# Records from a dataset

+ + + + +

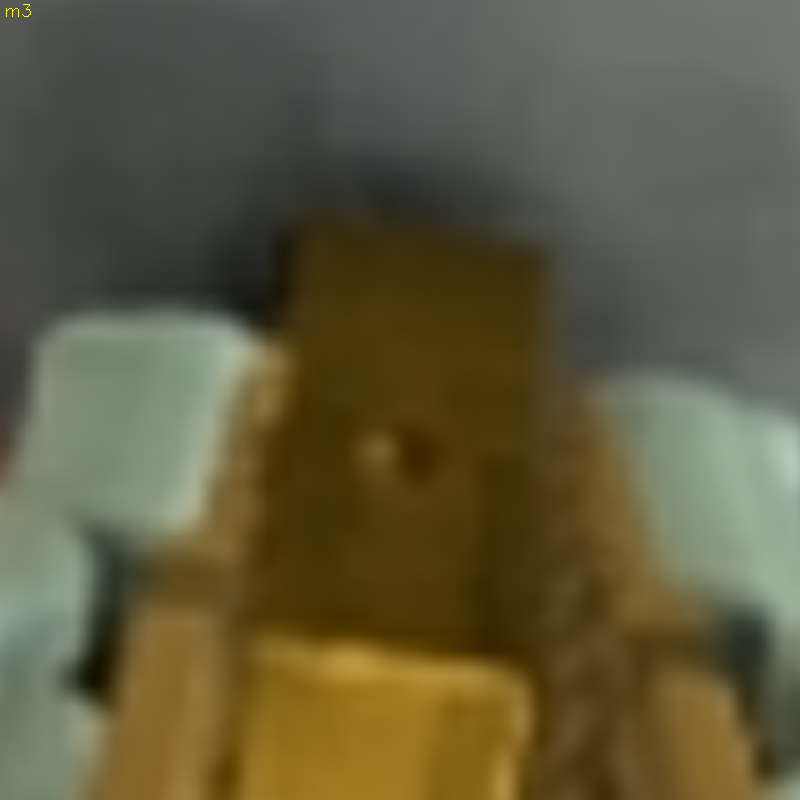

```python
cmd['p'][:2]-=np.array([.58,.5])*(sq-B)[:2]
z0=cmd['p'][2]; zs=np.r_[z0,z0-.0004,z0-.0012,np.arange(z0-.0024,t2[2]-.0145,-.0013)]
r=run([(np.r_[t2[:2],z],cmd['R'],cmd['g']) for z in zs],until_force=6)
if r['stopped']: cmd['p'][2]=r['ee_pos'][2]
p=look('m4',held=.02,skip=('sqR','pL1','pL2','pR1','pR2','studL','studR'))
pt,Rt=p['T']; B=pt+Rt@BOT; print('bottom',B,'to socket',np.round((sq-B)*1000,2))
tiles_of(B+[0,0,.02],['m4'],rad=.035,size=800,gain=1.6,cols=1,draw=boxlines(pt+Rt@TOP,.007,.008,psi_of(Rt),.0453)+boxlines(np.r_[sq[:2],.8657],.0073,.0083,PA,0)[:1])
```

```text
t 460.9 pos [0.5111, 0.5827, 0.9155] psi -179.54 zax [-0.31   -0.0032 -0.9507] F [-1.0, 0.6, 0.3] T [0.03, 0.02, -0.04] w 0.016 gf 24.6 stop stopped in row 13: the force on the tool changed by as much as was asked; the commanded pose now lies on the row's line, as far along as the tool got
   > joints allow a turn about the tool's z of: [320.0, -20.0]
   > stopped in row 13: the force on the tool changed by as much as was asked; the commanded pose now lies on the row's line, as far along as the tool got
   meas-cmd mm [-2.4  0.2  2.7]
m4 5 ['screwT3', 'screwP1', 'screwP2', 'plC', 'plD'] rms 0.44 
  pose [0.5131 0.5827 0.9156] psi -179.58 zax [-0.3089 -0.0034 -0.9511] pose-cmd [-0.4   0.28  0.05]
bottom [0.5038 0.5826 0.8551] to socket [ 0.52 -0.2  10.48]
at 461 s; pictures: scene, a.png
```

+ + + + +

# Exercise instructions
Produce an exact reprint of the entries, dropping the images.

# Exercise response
```python
cmd['p'][:2]-=np.array([.58,.5])*(sq-B)[:2]
z0=cmd['p'][2]; zs=np.r_[z0,z0-.0004,z0-.0012,np.arange(z0-.0024,t2[2]-.0145,-.0013)]
r=run([(np.r_[t2[:2],z],cmd['R'],cmd['g']) for z in zs],until_force=6)
if r['stopped']: cmd['p'][2]=r['ee_pos'][2]
p=look('m4',held=.02,skip=('sqR','pL1','pL2','pR1','pR2','studL','studR'))
pt,Rt=p['T']; B=pt+Rt@BOT; print('bottom',B,'to socket',np.round((sq-B)*1000,2))
tiles_of(B+[0,0,.02],['m4'],rad=.035,size=800,gain=1.6,cols=1,draw=boxlines(pt+Rt@TOP,.007,.008,psi_of(Rt),.0453)+boxlines(np.r_[sq[:2],.8657],.0073,.0083,PA,0)[:1])
```

```text
t 460.9 pos [0.5111, 0.5827, 0.9155] psi -179.54 zax [-0.31   -0.0032 -0.9507] F [-1.0, 0.6, 0.3] T [0.03, 0.02, -0.04] w 0.016 gf 24.6 stop stopped in row 13: the force on the tool changed by as much as was asked; the commanded pose now lies on the row's line, as far along as the tool got
   > joints allow a turn about the tool's z of: [320.0, -20.0]
   > stopped in row 13: the force on the tool changed by as much as was asked; the commanded pose now lies on the row's line, as far along as the tool got
   meas-cmd mm [-2.4  0.2  2.7]
m4 5 ['screwT3', 'screwP1', 'screwP2', 'plC', 'plD'] rms 0.44 
  pose [0.5131 0.5827 0.9156] psi -179.58 zax [-0.3089 -0.0034 -0.9511] pose-cmd [-0.4   0.28  0.05]
bottom [0.5038 0.5826 0.8551] to socket [ 0.52 -0.2  10.48]
at 461 s; pictures: scene, a.png
```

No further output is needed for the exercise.